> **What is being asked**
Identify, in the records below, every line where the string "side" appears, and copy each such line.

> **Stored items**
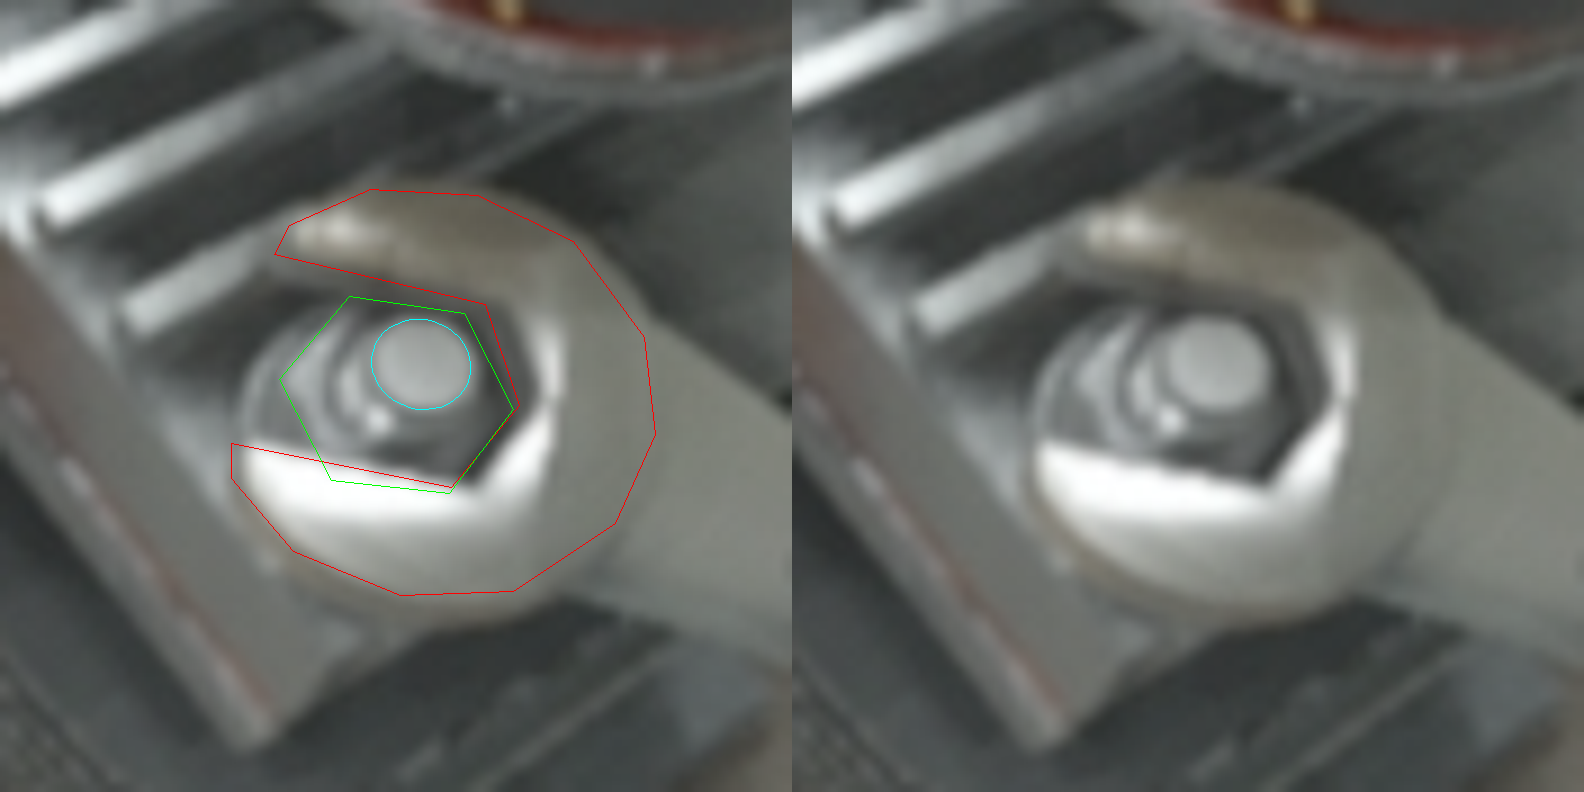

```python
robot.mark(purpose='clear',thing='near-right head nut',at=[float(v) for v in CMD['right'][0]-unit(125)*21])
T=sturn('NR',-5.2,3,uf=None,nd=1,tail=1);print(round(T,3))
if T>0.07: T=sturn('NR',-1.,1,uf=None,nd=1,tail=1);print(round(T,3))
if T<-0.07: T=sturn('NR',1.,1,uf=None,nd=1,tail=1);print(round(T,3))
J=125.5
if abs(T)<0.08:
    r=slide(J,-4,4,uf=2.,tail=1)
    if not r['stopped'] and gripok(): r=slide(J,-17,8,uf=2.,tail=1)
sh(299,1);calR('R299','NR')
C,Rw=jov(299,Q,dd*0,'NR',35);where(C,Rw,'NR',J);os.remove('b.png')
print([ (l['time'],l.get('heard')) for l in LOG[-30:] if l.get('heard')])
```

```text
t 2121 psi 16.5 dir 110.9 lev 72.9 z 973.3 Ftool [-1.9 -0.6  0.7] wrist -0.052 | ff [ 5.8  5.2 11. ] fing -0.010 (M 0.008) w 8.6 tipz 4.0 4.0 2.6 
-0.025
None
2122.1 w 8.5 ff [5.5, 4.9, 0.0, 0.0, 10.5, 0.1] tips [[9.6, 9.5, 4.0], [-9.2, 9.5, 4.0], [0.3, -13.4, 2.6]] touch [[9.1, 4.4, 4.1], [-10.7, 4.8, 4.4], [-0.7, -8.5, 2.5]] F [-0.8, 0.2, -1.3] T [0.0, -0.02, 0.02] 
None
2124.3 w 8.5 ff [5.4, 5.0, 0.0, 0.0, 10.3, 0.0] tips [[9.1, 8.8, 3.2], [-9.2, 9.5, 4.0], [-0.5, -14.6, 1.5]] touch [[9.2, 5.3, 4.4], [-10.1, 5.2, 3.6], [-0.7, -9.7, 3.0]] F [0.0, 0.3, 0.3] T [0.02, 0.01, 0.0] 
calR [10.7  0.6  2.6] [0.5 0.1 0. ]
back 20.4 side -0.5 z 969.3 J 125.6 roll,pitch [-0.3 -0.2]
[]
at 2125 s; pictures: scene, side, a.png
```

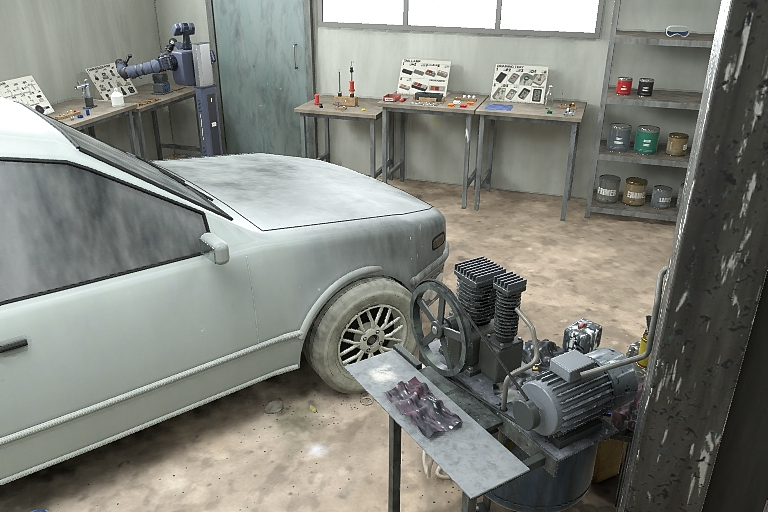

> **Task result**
back 20.4 side -0.5 z 969.3 J 125.6 roll,pitch [-0.3 -0.2]
at 2125 s; pictures: scene, side, a.png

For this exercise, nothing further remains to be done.